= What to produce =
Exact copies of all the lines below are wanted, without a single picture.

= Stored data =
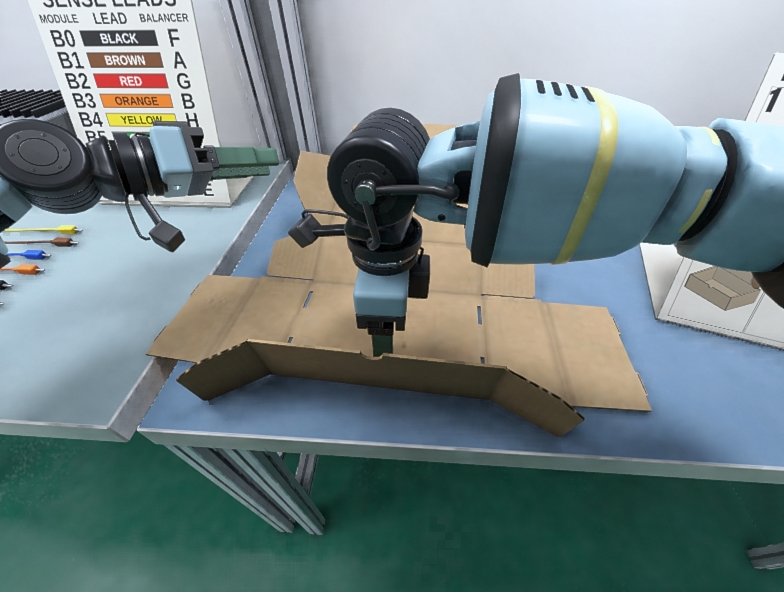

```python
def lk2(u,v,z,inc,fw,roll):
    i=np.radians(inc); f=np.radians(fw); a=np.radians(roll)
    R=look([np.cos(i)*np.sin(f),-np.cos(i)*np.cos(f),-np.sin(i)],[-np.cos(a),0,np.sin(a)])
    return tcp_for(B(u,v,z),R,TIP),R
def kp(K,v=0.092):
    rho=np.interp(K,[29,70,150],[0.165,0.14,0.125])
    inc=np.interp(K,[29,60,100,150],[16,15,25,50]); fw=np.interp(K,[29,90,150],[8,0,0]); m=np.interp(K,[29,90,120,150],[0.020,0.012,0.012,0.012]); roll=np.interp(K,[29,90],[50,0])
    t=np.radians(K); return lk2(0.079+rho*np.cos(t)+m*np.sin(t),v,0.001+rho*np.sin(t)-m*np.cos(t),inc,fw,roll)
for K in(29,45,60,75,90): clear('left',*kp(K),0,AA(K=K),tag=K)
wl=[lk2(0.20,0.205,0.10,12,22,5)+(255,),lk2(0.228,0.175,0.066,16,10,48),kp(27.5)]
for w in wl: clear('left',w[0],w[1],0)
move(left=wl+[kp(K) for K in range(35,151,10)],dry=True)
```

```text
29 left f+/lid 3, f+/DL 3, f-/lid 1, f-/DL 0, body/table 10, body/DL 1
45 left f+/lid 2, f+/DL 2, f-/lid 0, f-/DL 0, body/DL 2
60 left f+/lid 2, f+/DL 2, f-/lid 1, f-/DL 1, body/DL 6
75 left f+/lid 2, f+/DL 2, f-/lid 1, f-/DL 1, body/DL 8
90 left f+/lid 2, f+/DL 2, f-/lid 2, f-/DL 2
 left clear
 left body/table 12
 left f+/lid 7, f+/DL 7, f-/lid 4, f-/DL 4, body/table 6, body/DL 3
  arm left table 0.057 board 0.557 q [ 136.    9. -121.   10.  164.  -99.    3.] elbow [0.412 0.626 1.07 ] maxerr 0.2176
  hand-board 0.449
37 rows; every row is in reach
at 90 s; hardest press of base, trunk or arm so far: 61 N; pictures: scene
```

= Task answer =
```python
def lk2(u,v,z,inc,fw,roll):
    i=np.radians(inc); f=np.radians(fw); a=np.radians(roll)
    R=look([np.cos(i)*np.sin(f),-np.cos(i)*np.cos(f),-np.sin(i)],[-np.cos(a),0,np.sin(a)])
    return tcp_for(B(u,v,z),R,TIP),R
def kp(K,v=0.092):
    rho=np.interp(K,[29,70,150],[0.165,0.14,0.125])
    inc=np.interp(K,[29,60,100,150],[16,15,25,50]); fw=np.interp(K,[29,90,150],[8,0,0]); m=np.interp(K,[29,90,120,150],[0.020,0.012,0.012,0.012]); roll=np.interp(K,[29,90],[50,0])
    t=np.radians(K); return lk2(0.079+rho*np.cos(t)+m*np.sin(t),v,0.001+rho*np.sin(t)-m*np.cos(t),inc,fw,roll)
for K in(29,45,60,75,90): clear('left',*kp(K),0,AA(K=K),tag=K)
wl=[lk2(0.20,0.205,0.10,12,22,5)+(255,),lk2(0.228,0.175,0.066,16,10,48),kp(27.5)]
for w in wl: clear('left',w[0],w[1],0)
move(left=wl+[kp(K) for K in range(35,151,10)],dry=True)
```

```text
29 left f+/lid 3, f+/DL 3, f-/lid 1, f-/DL 0, body/table 10, body/DL 1
45 left f+/lid 2, f+/DL 2, f-/lid 0, f-/DL 0, body/DL 2
60 left f+/lid 2, f+/DL 2, f-/lid 1, f-/DL 1, body/DL 6
75 left f+/lid 2, f+/DL 2, f-/lid 1, f-/DL 1, body/DL 8
90 left f+/lid 2, f+/DL 2, f-/lid 2, f-/DL 2
 left clear
 left body/table 12
 left f+/lid 7, f+/DL 7, f-/lid 4, f-/DL 4, body/table 6, body/DL 3
  arm left table 0.057 board 0.557 q [ 136.    9. -121.   10.  164.  -99.    3.] elbow [0.412 0.626 1.07 ] maxerr 0.2176
  hand-board 0.449
37 rows; every row is in reach
at 90 s; hardest press of base, trunk or arm so far: 61 N; pictures: scene
```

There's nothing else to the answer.